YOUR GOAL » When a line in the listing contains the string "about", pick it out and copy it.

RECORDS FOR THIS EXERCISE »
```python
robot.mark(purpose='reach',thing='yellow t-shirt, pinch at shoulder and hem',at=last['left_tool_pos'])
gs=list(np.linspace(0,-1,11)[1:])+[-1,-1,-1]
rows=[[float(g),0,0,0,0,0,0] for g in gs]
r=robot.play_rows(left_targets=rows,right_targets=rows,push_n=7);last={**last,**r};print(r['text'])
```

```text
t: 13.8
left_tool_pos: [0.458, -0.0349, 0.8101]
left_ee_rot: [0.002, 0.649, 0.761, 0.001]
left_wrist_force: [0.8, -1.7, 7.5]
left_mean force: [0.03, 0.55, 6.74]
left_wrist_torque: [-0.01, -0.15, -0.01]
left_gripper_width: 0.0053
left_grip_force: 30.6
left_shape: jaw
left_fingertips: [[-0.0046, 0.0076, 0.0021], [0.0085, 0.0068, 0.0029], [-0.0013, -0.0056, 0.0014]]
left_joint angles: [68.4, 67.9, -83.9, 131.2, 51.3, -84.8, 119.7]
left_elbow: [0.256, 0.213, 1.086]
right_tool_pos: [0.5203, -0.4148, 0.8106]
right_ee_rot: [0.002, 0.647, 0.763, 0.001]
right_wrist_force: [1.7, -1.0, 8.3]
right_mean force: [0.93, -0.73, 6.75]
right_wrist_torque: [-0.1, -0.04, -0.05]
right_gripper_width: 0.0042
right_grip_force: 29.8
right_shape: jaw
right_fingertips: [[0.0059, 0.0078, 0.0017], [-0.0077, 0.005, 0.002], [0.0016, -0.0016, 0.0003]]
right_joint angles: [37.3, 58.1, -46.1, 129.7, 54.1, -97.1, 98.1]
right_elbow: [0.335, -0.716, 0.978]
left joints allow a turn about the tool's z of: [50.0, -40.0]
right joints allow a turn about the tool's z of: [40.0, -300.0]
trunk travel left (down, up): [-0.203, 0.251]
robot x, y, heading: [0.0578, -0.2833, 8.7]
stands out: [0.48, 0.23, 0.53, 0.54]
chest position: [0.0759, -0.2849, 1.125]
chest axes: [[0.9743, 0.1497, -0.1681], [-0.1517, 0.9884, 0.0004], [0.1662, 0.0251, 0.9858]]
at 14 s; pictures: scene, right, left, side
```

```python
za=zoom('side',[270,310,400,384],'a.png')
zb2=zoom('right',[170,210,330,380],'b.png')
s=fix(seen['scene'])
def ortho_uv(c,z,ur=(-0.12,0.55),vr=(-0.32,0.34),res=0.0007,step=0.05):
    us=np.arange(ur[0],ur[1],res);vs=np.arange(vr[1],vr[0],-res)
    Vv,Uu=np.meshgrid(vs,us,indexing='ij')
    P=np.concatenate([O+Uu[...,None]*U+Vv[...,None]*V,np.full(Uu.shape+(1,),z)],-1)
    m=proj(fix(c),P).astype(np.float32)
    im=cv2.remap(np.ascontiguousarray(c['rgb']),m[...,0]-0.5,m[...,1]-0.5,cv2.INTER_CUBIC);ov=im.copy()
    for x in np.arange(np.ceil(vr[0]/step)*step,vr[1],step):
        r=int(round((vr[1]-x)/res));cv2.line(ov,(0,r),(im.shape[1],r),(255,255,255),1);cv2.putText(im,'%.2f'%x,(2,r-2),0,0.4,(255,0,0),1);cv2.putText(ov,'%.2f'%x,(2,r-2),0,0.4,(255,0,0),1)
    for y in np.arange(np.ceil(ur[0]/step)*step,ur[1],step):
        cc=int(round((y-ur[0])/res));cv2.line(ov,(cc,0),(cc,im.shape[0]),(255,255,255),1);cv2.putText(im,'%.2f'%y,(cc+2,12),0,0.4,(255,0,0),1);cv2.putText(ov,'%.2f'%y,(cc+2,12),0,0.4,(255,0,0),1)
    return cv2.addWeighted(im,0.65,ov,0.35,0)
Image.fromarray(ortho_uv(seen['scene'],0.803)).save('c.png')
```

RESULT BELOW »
left joints allow a turn about the tool's z of: [50.0, -40.0]
right joints allow a turn about the tool's z of: [40.0, -300.0]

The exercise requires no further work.